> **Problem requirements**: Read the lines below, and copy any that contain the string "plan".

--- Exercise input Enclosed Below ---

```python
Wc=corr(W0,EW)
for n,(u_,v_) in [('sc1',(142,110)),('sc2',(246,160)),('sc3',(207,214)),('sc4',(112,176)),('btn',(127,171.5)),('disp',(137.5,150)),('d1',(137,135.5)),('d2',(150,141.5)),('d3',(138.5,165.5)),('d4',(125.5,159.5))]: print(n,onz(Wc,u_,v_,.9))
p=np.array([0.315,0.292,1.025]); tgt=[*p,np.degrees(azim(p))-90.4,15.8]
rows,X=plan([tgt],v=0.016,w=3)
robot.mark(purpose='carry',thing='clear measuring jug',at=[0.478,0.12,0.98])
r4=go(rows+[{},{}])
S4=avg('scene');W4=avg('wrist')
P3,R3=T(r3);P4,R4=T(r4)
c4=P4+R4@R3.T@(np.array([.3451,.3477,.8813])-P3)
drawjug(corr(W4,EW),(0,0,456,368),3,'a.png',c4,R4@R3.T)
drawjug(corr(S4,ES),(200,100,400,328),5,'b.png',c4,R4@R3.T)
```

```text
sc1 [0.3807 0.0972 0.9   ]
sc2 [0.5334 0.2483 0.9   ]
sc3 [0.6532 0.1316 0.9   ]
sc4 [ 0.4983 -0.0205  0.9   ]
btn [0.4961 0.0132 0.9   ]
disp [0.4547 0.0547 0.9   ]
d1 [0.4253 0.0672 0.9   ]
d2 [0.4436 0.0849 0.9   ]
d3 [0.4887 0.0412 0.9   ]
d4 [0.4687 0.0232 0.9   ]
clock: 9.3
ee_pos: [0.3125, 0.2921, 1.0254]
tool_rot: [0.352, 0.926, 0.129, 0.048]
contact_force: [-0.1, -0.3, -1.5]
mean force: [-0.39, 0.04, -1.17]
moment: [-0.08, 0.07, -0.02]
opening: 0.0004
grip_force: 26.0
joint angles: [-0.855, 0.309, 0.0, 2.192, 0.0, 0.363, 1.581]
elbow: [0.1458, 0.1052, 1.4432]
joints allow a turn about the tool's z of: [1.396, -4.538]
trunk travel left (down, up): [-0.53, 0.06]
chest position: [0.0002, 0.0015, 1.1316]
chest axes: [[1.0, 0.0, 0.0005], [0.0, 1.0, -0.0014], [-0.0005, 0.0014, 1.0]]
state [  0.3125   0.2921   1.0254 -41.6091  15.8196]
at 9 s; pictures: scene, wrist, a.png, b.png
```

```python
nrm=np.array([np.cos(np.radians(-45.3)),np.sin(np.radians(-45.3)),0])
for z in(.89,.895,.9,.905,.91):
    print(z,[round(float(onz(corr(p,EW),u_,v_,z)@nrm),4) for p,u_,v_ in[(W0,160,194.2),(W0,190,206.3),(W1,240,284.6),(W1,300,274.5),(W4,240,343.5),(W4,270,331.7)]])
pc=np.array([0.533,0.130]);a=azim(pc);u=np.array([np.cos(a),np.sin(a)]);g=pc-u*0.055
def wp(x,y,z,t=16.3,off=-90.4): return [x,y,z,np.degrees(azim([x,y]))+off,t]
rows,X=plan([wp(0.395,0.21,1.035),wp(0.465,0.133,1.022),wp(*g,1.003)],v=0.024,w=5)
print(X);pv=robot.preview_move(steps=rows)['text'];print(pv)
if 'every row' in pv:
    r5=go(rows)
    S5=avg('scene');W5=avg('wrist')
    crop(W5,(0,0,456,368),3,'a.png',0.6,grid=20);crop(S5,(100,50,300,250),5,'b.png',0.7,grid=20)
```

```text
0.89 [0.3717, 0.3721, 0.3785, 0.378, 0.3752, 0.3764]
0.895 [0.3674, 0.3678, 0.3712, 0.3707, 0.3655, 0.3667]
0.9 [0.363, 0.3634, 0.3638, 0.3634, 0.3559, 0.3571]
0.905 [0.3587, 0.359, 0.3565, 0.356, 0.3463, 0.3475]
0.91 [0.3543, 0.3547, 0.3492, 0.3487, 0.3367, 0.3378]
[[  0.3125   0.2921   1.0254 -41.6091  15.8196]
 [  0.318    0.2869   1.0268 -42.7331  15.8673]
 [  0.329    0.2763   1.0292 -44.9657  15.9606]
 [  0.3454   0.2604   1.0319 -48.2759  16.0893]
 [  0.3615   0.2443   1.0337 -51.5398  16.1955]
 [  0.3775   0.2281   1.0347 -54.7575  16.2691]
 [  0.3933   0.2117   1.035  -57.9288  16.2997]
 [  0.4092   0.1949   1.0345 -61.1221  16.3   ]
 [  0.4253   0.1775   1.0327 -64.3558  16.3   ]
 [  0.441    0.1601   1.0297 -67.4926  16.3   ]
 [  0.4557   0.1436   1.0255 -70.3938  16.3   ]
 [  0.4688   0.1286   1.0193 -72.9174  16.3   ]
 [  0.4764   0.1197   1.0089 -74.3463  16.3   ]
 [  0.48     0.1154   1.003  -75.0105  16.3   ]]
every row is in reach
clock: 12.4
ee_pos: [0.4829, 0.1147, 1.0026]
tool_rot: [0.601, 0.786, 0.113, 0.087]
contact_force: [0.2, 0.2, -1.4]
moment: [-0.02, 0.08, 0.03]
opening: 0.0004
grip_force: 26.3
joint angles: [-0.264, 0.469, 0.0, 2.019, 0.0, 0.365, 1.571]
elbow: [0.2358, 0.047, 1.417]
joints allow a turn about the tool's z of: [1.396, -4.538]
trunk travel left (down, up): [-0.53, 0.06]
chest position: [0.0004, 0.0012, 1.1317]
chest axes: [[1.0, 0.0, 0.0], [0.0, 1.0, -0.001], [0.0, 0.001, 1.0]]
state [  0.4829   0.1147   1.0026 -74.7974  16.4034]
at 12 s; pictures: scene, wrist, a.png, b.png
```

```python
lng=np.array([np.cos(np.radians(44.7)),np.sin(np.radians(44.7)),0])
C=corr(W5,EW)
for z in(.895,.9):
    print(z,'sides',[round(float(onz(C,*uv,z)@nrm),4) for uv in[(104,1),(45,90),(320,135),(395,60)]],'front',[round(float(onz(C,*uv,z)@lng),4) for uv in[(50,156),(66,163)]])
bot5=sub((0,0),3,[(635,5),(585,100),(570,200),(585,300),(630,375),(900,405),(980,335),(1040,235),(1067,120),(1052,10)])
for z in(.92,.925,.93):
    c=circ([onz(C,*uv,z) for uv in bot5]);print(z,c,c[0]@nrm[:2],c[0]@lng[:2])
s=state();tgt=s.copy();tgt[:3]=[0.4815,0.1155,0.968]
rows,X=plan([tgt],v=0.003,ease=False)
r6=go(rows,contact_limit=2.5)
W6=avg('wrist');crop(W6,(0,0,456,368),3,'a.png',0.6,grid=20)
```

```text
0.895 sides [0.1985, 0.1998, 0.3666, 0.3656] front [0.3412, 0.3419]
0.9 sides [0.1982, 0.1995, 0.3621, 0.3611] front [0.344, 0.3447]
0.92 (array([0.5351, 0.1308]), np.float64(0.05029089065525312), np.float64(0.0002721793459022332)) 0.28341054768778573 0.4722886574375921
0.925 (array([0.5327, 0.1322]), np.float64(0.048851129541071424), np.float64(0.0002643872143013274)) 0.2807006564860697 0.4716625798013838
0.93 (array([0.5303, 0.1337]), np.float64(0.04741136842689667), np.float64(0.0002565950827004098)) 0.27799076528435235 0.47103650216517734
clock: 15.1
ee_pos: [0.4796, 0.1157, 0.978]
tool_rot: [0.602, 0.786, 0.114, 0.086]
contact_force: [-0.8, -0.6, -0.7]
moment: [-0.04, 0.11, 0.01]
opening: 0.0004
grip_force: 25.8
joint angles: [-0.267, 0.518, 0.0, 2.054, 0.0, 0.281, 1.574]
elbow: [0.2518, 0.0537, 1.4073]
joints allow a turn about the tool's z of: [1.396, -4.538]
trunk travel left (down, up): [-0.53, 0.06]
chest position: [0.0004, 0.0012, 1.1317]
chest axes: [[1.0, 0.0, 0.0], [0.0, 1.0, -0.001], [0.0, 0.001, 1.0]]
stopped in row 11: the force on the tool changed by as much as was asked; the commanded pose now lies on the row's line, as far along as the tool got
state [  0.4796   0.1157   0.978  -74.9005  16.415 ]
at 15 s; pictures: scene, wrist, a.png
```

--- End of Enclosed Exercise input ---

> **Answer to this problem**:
rows,X=plan([tgt],v=0.016,w=3)
rows,X=plan([wp(0.395,0.21,1.035),wp(0.465,0.133,1.022),wp(*g,1.003)],v=0.024,w=5)
rows,X=plan([tgt],v=0.003,ease=False)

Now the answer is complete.